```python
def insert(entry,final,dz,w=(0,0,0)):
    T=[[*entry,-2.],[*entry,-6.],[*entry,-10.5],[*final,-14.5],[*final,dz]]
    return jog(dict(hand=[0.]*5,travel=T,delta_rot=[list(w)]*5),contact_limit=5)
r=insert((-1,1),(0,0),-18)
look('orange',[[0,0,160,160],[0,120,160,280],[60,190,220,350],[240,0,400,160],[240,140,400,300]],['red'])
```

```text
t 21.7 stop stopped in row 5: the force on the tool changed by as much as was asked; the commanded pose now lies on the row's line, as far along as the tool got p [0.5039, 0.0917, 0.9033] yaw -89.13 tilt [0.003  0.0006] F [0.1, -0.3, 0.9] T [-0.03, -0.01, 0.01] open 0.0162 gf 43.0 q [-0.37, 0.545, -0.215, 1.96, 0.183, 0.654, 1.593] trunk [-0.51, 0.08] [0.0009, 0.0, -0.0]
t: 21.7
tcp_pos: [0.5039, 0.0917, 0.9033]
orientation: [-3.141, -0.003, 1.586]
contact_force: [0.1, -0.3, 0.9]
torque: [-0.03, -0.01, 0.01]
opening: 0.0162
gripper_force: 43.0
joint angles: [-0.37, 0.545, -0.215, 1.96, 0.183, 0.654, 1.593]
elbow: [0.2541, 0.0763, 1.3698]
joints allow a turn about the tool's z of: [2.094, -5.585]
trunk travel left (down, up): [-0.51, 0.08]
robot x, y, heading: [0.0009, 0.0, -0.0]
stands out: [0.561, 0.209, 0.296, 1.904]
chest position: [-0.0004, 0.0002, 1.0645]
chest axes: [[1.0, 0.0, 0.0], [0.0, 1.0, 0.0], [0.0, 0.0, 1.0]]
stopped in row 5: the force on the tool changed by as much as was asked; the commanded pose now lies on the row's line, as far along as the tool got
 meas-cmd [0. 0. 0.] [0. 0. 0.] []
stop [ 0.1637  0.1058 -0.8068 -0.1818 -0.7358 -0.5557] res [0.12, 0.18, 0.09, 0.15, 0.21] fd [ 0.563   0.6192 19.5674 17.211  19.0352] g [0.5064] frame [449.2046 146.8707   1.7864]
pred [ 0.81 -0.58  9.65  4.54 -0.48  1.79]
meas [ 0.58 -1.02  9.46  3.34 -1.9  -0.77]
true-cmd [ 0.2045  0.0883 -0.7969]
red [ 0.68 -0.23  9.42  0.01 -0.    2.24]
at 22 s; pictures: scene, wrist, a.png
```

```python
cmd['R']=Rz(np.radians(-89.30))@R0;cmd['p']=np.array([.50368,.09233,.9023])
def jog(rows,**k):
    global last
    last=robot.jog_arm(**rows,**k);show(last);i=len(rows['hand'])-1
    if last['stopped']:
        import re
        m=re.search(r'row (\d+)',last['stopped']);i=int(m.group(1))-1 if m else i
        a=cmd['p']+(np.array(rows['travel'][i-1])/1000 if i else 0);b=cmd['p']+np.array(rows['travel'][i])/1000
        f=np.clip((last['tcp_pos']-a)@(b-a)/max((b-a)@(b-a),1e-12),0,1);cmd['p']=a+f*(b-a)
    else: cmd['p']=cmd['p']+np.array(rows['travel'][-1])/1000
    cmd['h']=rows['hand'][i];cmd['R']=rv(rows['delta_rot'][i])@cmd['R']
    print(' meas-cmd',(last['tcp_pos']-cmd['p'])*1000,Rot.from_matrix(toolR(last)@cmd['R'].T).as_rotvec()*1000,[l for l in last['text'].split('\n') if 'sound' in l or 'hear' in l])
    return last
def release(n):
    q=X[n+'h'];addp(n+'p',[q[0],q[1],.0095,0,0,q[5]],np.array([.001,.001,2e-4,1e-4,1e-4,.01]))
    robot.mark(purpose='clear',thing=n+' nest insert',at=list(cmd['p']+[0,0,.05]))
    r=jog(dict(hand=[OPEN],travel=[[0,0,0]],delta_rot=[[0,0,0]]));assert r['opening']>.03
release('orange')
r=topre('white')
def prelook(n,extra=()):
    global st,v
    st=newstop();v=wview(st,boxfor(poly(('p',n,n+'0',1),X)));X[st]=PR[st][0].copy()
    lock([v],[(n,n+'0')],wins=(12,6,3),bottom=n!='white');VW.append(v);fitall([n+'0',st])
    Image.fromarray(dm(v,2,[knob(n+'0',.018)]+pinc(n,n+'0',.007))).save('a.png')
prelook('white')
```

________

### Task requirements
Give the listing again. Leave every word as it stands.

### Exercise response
```python
def insert(entry,final,dz,w=(0,0,0)):
    T=[[*entry,-2.],[*entry,-6.],[*entry,-10.5],[*final,-14.5],[*final,dz]]
    return jog(dict(hand=[0.]*5,travel=T,delta_rot=[list(w)]*5),contact_limit=5)
r=insert((-1,1),(0,0),-18)
look('orange',[[0,0,160,160],[0,120,160,280],[60,190,220,350],[240,0,400,160],[240,140,400,300]],['red'])
```

```text
t 21.7 stop stopped in row 5: the force on the tool changed by as much as was asked; the commanded pose now lies on the row's line, as far along as the tool got p [0.5039, 0.0917, 0.9033] yaw -89.13 tilt [0.003  0.0006] F [0.1, -0.3, 0.9] T [-0.03, -0.01, 0.01] open 0.0162 gf 43.0 q [-0.37, 0.545, -0.215, 1.96, 0.183, 0.654, 1.593] trunk [-0.51, 0.08] [0.0009, 0.0, -0.0]
t: 21.7
tcp_pos: [0.5039, 0.0917, 0.9033]
orientation: [-3.141, -0.003, 1.586]
contact_force: [0.1, -0.3, 0.9]
torque: [-0.03, -0.01, 0.01]
opening: 0.0162
gripper_force: 43.0
joint angles: [-0.37, 0.545, -0.215, 1.96, 0.183, 0.654, 1.593]
elbow: [0.2541, 0.0763, 1.3698]
joints allow a turn about the tool's z of: [2.094, -5.585]
trunk travel left (down, up): [-0.51, 0.08]
robot x, y, heading: [0.0009, 0.0, -0.0]
stands out: [0.561, 0.209, 0.296, 1.904]
chest position: [-0.0004, 0.0002, 1.0645]
chest axes: [[1.0, 0.0, 0.0], [0.0, 1.0, 0.0], [0.0, 0.0, 1.0]]
stopped in row 5: the force on the tool changed by as much as was asked; the commanded pose now lies on the row's line, as far along as the tool got
 meas-cmd [0. 0. 0.] [0. 0. 0.] []
stop [ 0.1637  0.1058 -0.8068 -0.1818 -0.7358 -0.5557] res [0.12, 0.18, 0.09, 0.15, 0.21] fd [ 0.563   0.6192 19.5674 17.211  19.0352] g [0.5064] frame [449.2046 146.8707   1.7864]
pred [ 0.81 -0.58  9.65  4.54 -0.48  1.79]
meas [ 0.58 -1.02  9.46  3.34 -1.9  -0.77]
true-cmd [ 0.2045  0.0883 -0.7969]
red [ 0.68 -0.23  9.42  0.01 -0.    2.24]
at 22 s; pictures: scene, wrist, a.png
```

```python
cmd['R']=Rz(np.radians(-89.30))@R0;cmd['p']=np.array([.50368,.09233,.9023])
def jog(rows,**k):
    global last
    last=robot.jog_arm(**rows,**k);show(last);i=len(rows['hand'])-1
    if last['stopped']:
        import re
        m=re.search(r'row (\d+)',last['stopped']);i=int(m.group(1))-1 if m else i
        a=cmd['p']+(np.array(rows['travel'][i-1])/1000 if i else 0);b=cmd['p']+np.array(rows['travel'][i])/1000
        f=np.clip((last['tcp_pos']-a)@(b-a)/max((b-a)@(b-a),1e-12),0,1);cmd['p']=a+f*(b-a)
    else: cmd['p']=cmd['p']+np.array(rows['travel'][-1])/1000
    cmd['h']=rows['hand'][i];cmd['R']=rv(rows['delta_rot'][i])@cmd['R']
    print(' meas-cmd',(last['tcp_pos']-cmd['p'])*1000,Rot.from_matrix(toolR(last)@cmd['R'].T).as_rotvec()*1000,[l for l in last['text'].split('\n') if 'sound' in l or 'hear' in l])
    return last
def release(n):
    q=X[n+'h'];addp(n+'p',[q[0],q[1],.0095,0,0,q[5]],np.array([.001,.001,2e-4,1e-4,1e-4,.01]))
    robot.mark(purpose='clear',thing=n+' nest insert',at=list(cmd['p']+[0,0,.05]))
    r=jog(dict(hand=[OPEN],travel=[[0,0,0]],delta_rot=[[0,0,0]]));assert r['opening']>.03
release('orange')
r=topre('white')
def prelook(n,extra=()):
    global st,v
    st=newstop();v=wview(st,boxfor(poly(('p',n,n+'0',1),X)));X[st]=PR[st][0].copy()
    lock([v],[(n,n+'0')],wins=(12,6,3),bottom=n!='white');VW.append(v);fitall([n+'0',st])
    Image.fromarray(dm(v,2,[knob(n+'0',.018)]+pinc(n,n+'0',.007))).save('a.png')
prelook('white')
```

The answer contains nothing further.